Pan-Muslim body urges Myanmar to allow OIC delegation

Pan-Muslim body urges Myanmar to allow OIC delegation

The Organisation of Islamic Cooperation Sunday urged authorities in Myanmar to allow a ministerial delegation to visit the country to discuss deadly violence against Muslims.

Muslims from Kyaukphyu town in Myanmar's Rakhine State, who fled due to clashes, are seen at Thechaung shore near Sittwe town on October 28, 2012. The Organisation of Islamic Cooperation Sunday urged authorities in Myanmar to allow a ministerial delegation to visit the country to discuss deadly violence against Muslims.

The world's top Islamic body, in a statement following a meeting in the Saudi Red Sea city of Jeddah, also urged the UN Human Rights Commission to dispatch a fact-finding mission to Myanmar.

The statement called on "Burmese authorities to strongly respond to the organisation's appeal and allow a ministerial OIC delegation to visit" Myanmar.

Last year at least 180 people were killed in the western state of Rakhine in clashes between local Buddhists and Rohingya -- a Muslim minority treated with hostility by most Burmese who see them as illegal Bangladeshi immigrants.

In March, at least 43 people died in Buddhist-Muslim clashes which broke in central Myanmar where mosques were burned down and Muslim homes were destroyed.

The unrest has instilled fear in the country's Muslims, some of whose families had lived peacefully alongside Buddhists for generations.

"Such violence is a clear indication of the government's negative approach in dealing with ethnic and religious tensions that erupted last summer," said OIC chief Ekmeleddin Ihsanoglu, describing the violence as "unacceptable".

While the Rohingya -- described by the UN as among the most-persecuted minorities on the planet -- have long been denied Myanmar citizenship, the Muslims targeted in last month's unrest are Myanmar nationals.

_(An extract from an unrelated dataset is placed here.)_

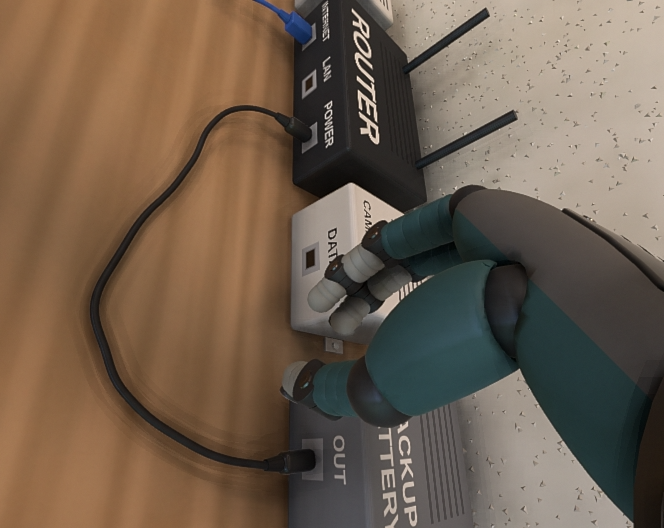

The apparent trigger for the latest violence was a quarrel between a Muslim gold shop owner and Buddhist customers in the town of Meiktila. Soon afterwards, a monk was killed by Muslims.

The violence escalated into a street riot that unleashed Buddhist-led bloodshed around the region.

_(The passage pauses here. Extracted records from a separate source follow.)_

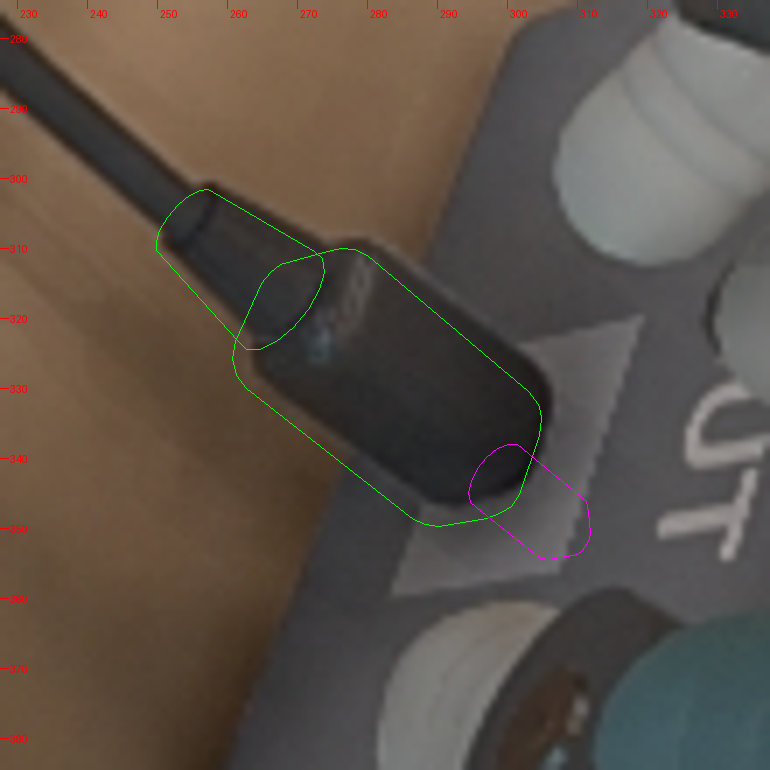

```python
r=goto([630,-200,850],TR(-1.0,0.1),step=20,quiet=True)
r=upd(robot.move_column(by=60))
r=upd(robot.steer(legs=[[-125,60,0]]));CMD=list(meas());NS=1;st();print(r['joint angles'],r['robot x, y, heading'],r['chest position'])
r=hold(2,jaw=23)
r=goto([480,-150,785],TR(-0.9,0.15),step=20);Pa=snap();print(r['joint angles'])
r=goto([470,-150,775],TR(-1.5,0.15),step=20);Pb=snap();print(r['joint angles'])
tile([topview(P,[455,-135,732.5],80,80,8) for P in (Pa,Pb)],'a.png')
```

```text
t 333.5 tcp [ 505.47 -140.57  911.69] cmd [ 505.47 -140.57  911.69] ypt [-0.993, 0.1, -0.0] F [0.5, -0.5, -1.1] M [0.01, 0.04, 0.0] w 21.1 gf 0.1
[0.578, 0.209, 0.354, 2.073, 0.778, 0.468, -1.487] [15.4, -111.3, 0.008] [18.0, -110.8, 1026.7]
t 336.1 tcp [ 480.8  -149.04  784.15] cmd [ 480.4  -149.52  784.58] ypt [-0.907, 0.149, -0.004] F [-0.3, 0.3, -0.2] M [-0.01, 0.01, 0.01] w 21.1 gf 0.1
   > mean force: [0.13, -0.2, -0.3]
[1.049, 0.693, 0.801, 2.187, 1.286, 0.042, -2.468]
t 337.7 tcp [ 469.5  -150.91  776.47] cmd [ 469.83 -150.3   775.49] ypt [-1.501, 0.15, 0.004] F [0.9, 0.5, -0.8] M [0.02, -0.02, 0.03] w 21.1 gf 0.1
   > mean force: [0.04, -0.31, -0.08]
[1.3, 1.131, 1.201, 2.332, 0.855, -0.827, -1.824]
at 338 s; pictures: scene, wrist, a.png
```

Ihsanoglu spoke at an emergency OIC Contact Group foreign ministers meeting in Jeddah on the Rohingya minority.

The Contact Group, formed in September, includes 11 of the OIC's 57 members -- Afghanistan, Saudi Arabia, Bangladesh, Brunei, Djibouti, Egypt, United Arab Emirates, Indonesia, Malaysia, Sudan and Turkey.

Last year the OIC condemned the violence against Muslims in Myanmar as "genocide".